Kurma Ajwa juga sering dipilih sebagai hadiah berkesan. Banyak jamaah haji membawa Ajwa sebagai oleh-oleh utama, bukan karena harganya yang lebih tinggi, tetapi karena makna spiritual yang terkandung di dalamnya. Memberikan Ajwa seolah memberikan sebagian dari sejarah Madinah dan doa-doa Rasul.
Baca Juga: Kisah Munculnya Zamzam: Jejak Keimanan dari Padang Gersang
Dalam tradisi rumah tangga Muslim, Ajwa sering disimpan untuk acara-acara khusus seperti malam Ramadan, kunjungan tamu istimewa, atau sebagai hidangan untuk orang yang baru sembuh dari sakit. IFA.id mencatat bahwa Ajwa tidak selalu dikonsumsi setiap hari, tetapi diperlakukan dengan kehormatan lebih tinggi dibanding kurma lainnya.

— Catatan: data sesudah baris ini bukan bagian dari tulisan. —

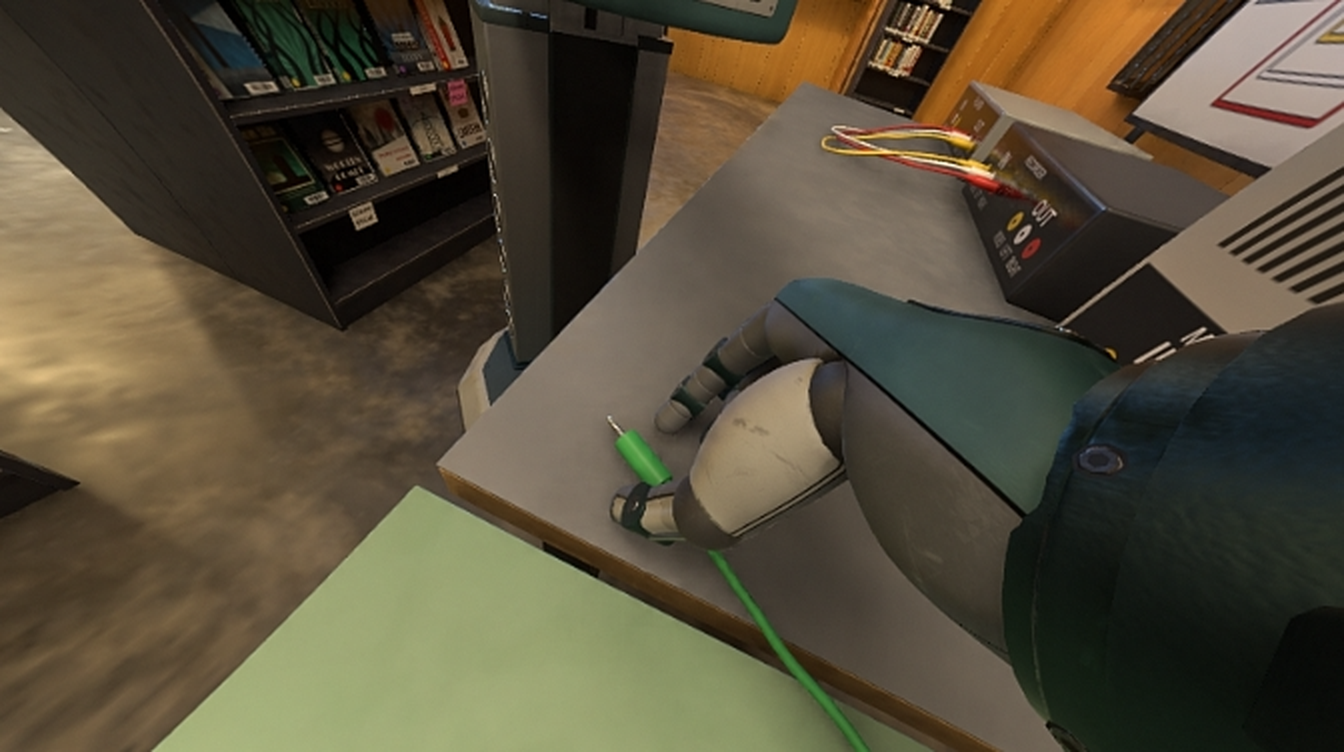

Para ulama juga sering mengingatkan bahwa keutamaan Ajwa tidak berarti meremehkan kurma jenis lain. Semua kurma memiliki nilai kesehatan dan keberkahan, tetapi Ajwa memiliki tambahan nilai karena doa Nabi. Pemahaman ini membuat umat tetap menjunjung tinggi kesederhanaan dalam ibadah, tanpa menjadikan Ajwa sebagai simbol kemewahan spiritual.
Ajwa juga menjadi pengingat bahwa sesuatu yang kecil dapat memiliki nilai besar jika disertai doa dan keberkahan. IFA.id sering menekankan bahwa keberkahan merupakan konsep yang tidak selalu dapat diukur secara fisik, tetapi dapat dirasakan dalam ketenangan dan kebaikan yang mengiringi sebuah amalan.
Dalam banyak majelis ilmu, pembahasan tentang Ajwa sering disertai nasihat untuk mengikuti sunnah Nabi dalam hal makanan dan minuman. Ajwa menjadi bukti bahwa apa yang beliau pilih untuk tubuhnya adalah yang paling seimbang, paling baik, dan paling bermanfaat, sesuai fitrah manusia.